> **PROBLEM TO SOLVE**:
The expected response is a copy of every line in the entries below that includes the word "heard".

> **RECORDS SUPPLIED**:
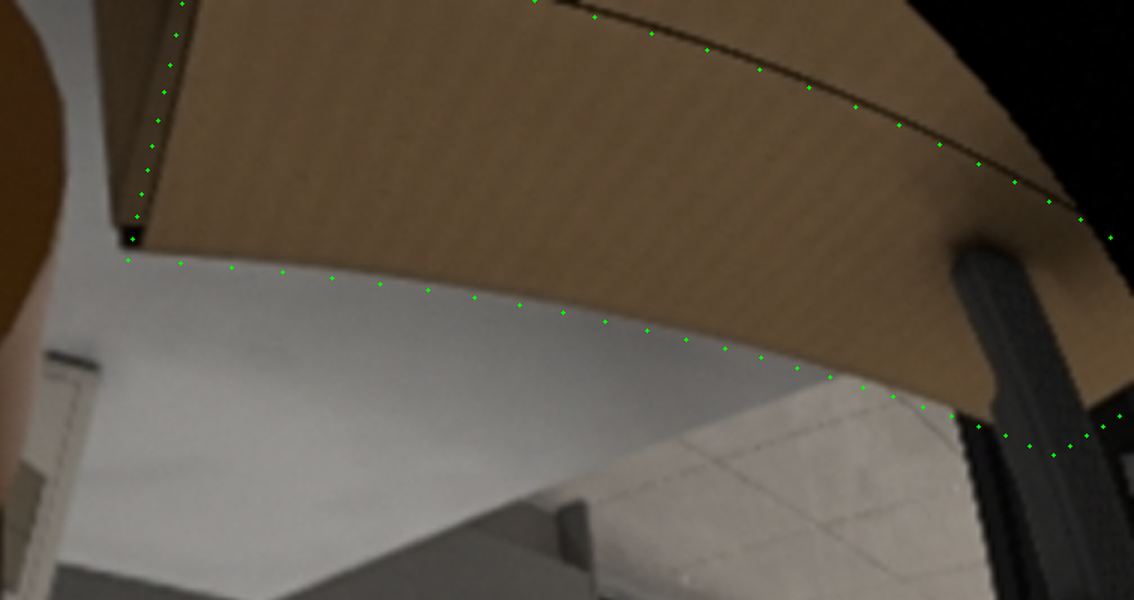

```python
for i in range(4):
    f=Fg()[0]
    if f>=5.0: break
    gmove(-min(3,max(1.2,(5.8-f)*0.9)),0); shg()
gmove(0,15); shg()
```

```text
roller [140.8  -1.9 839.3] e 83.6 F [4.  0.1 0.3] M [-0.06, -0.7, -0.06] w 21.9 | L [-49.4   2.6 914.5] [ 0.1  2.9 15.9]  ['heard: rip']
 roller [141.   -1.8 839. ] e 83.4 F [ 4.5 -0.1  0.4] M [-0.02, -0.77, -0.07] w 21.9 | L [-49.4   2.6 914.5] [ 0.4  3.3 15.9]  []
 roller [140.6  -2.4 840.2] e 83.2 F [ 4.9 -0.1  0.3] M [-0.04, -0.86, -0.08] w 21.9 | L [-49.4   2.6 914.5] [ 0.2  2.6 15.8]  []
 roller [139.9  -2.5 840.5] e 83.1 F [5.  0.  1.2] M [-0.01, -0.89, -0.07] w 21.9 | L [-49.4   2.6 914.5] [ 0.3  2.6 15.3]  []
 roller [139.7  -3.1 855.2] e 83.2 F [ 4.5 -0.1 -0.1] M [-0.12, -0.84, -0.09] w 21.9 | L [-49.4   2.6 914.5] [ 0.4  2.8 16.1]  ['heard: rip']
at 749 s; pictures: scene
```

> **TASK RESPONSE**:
roller [140.8  -1.9 839.3] e 83.6 F [4.  0.1 0.3] M [-0.06, -0.7, -0.06] w 21.9 | L [-49.4   2.6 914.5] [ 0.1  2.9 15.9]  ['heard: rip']
 roller [139.7  -3.1 855.2] e 83.2 F [ 4.5 -0.1 -0.1] M [-0.12, -0.84, -0.09] w 21.9 | L [-49.4   2.6 914.5] [ 0.4  2.8 16.1]  ['heard: rip']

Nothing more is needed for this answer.